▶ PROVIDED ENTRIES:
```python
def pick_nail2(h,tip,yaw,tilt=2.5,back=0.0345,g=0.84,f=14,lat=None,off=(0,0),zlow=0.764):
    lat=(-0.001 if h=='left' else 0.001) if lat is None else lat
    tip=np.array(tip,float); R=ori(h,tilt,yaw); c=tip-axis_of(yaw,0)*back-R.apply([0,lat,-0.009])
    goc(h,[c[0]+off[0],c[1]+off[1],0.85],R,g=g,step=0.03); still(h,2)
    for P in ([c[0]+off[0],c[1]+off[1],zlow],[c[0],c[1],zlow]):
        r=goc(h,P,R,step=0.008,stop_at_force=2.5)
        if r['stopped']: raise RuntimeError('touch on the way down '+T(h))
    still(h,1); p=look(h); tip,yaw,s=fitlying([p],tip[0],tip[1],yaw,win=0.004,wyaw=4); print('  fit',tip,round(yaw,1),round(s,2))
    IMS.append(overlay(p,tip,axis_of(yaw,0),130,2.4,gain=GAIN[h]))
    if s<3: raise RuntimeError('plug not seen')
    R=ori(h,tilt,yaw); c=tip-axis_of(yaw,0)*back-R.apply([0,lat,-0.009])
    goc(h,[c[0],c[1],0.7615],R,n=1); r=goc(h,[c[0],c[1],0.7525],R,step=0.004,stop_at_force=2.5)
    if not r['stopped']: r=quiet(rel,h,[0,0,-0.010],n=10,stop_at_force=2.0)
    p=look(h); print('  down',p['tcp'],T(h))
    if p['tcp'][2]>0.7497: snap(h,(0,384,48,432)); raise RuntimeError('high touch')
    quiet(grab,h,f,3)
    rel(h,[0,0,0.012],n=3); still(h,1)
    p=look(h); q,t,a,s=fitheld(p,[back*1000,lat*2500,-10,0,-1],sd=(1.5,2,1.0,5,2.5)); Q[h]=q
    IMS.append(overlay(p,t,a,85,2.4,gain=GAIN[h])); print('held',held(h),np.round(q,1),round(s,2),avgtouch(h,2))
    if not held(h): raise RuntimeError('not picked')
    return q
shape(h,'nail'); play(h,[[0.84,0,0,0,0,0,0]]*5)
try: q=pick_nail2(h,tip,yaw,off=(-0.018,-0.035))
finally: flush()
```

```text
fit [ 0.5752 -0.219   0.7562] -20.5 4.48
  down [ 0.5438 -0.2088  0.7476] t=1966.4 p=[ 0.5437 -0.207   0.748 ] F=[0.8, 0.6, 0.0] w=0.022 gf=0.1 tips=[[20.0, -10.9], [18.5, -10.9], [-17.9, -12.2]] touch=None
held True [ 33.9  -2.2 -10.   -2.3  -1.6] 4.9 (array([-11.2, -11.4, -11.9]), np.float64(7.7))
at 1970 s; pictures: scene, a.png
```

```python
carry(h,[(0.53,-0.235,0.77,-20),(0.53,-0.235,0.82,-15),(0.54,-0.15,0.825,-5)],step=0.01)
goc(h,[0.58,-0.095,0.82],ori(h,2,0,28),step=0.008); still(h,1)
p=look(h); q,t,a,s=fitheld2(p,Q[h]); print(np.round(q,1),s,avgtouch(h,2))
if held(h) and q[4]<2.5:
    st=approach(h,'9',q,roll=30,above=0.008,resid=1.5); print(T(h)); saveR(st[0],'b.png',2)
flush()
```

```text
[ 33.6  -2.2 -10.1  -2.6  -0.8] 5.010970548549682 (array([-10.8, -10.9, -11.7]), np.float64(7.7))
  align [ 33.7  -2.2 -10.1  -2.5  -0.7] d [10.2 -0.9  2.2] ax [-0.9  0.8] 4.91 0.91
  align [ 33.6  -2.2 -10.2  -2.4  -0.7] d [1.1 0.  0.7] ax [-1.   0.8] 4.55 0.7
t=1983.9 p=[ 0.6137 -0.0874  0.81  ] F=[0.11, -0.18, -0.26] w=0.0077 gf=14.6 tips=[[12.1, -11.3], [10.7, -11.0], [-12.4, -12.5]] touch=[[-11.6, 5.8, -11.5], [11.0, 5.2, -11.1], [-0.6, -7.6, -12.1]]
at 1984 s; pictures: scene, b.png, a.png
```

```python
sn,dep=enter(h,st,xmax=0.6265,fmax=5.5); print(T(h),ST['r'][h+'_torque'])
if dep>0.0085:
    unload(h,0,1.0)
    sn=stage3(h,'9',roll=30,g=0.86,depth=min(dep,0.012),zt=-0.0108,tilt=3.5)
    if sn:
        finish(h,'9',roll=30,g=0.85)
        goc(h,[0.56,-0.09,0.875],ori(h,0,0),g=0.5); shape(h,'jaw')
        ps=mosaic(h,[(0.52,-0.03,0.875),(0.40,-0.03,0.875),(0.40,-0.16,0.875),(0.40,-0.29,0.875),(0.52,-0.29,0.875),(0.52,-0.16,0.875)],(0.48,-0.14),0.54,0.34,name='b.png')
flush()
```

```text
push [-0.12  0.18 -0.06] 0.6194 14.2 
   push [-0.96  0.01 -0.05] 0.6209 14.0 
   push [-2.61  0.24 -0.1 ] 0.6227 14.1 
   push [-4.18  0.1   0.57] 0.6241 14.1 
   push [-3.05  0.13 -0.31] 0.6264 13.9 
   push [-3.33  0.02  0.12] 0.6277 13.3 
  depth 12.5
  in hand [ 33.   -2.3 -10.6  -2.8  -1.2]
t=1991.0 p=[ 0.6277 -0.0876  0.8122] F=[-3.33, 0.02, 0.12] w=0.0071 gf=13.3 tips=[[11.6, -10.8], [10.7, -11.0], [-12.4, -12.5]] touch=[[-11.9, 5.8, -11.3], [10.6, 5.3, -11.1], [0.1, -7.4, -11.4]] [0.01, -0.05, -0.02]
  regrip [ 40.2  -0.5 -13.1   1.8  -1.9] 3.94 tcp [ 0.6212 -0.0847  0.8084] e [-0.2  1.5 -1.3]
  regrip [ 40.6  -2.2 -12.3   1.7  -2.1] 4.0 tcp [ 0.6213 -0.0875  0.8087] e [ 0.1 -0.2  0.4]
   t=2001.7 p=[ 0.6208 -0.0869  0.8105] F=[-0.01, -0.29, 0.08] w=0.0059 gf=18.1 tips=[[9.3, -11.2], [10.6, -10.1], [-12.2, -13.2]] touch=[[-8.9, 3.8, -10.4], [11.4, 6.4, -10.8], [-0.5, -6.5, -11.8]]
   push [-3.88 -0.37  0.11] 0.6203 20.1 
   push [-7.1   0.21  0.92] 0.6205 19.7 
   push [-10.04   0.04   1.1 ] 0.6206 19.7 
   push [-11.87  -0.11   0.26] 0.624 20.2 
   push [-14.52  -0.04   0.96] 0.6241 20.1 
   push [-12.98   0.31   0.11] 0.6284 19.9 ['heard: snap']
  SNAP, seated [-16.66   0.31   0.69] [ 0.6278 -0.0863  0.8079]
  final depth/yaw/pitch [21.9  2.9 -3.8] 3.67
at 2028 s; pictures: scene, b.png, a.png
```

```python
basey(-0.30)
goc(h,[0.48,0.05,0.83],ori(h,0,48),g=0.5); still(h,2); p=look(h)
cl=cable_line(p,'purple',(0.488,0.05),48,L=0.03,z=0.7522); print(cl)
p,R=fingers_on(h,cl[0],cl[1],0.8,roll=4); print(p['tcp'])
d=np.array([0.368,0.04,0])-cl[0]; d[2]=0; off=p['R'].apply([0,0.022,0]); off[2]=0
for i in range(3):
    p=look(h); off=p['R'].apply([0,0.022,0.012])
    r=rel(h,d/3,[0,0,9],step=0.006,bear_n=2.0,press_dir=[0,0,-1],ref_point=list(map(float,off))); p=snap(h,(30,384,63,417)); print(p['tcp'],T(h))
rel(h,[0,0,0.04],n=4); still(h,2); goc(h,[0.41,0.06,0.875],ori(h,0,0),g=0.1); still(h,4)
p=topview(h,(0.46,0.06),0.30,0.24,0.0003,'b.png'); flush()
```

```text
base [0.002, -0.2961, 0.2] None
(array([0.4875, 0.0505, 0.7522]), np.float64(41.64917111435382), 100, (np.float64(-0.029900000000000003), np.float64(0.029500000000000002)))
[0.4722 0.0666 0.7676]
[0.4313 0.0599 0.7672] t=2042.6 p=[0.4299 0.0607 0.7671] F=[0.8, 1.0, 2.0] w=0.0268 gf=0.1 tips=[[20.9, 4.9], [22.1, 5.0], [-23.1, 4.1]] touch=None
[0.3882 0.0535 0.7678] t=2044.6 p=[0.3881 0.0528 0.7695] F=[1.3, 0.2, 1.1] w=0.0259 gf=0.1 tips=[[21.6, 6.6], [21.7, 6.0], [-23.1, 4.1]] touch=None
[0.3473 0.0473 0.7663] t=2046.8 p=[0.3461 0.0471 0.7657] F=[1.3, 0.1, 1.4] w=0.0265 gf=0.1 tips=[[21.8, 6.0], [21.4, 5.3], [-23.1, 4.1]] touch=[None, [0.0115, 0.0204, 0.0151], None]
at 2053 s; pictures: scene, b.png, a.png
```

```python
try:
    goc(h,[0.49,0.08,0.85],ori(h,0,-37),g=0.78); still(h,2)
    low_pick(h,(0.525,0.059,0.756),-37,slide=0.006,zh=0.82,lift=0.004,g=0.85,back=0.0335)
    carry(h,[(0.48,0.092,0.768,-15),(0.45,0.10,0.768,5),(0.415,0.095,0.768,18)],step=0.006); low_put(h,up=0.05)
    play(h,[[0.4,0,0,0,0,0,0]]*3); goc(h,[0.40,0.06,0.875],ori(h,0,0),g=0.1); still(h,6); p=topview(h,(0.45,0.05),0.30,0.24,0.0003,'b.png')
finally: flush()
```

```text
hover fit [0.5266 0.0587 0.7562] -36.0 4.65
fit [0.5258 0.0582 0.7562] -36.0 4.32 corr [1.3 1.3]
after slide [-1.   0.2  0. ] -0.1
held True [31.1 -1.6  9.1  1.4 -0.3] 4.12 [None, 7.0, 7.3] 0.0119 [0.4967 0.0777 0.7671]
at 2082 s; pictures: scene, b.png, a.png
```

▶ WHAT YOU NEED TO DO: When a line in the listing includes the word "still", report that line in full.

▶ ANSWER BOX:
    goc(h,[c[0]+off[0],c[1]+off[1],0.85],R,g=g,step=0.03); still(h,2)
    still(h,1); p=look(h); tip,yaw,s=fitlying([p],tip[0],tip[1],yaw,win=0.004,wyaw=4); print('  fit',tip,round(yaw,1),round(s,2))
    rel(h,[0,0,0.012],n=3); still(h,1)
goc(h,[0.58,-0.095,0.82],ori(h,2,0,28),step=0.008); still(h,1)
goc(h,[0.48,0.05,0.83],ori(h,0,48),g=0.5); still(h,2); p=look(h)
rel(h,[0,0,0.04],n=4); still(h,2); goc(h,[0.41,0.06,0.875],ori(h,0,0),g=0.1); still(h,4)
    goc(h,[0.49,0.08,0.85],ori(h,0,-37),g=0.78); still(h,2)
    play(h,[[0.4,0,0,0,0,0,0]]*3); goc(h,[0.40,0.06,0.875],ori(h,0,0),g=0.1); still(h,6); p=topview(h,(0.45,0.05),0.30,0.24,0.0003,'b.png')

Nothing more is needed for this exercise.